Peter Lautz, der stellv. Vorsitzende des Landesverbands Pferdesport, verwies auf die Problematik, dass die Haftung bei Schäden, die Pferde in Panik auf der Flucht vor Wölfen anrichteten, von ihren Haltern getragen werden müssten. Der Voerder Deichgräf und Landwirt Ingo Hülser stellt sich prinzipiell gegen Wölfe am Niederrhein, Zäune seien nicht überall möglich, aber für ihn auch landschaftlich unerwünscht. Kritische Töne auch von der Tierärztin Viola Hebeler, die die Effizienz des Herdenschutzes europaweit in Frage stellte.
Deichgräf warf Regisseur „romantisches Bild“ vor
Peter Malzbender von der Nabu Kreisgruppe Wesel fehlte wohl aus technischen Gründen in der Runde.
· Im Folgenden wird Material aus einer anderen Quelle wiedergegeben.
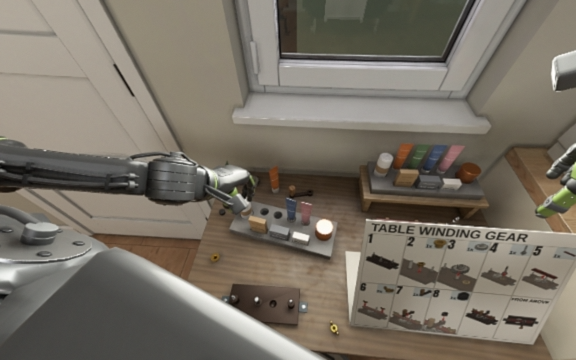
Ursprünglich zugesagt, dann aber kurzfristig abgesagt hatte dagegen die Kreisjägerschaft.
Naturschutz und Nutztierhaltung, Ökologie und Wirtschaft. Und in diesem Spannungsfeld auch noch Kultur! Der Dinslakener Regisseur Adnan Köse arbeitet derzeit an einem Dokumentarfilm über Jos de Bruin. Am Ende der Veranstaltung zeigte er rund sieben Minuten lang Vorabmaterial aus der Wolfauffangstation in Sonsbeck. Doch bevor die Bilder überhaupt für sich sprechen konnte, wurde Köse von Ingo Hülser vorgeworfen, ein „romantisches Bild vom Wolf“ zeichnen zu wollen, die Tendenz des Abends sei damit vorgegeben – der Regisseur protestierte, Vollmert musste die Wogen glätten. Naturschutz, Herdenschutz, Sachlichkeit und Streitkultur im einer Kultur-Landschaft. Gloria reißt Schafe. Aber sie reißt auch vieles andere an.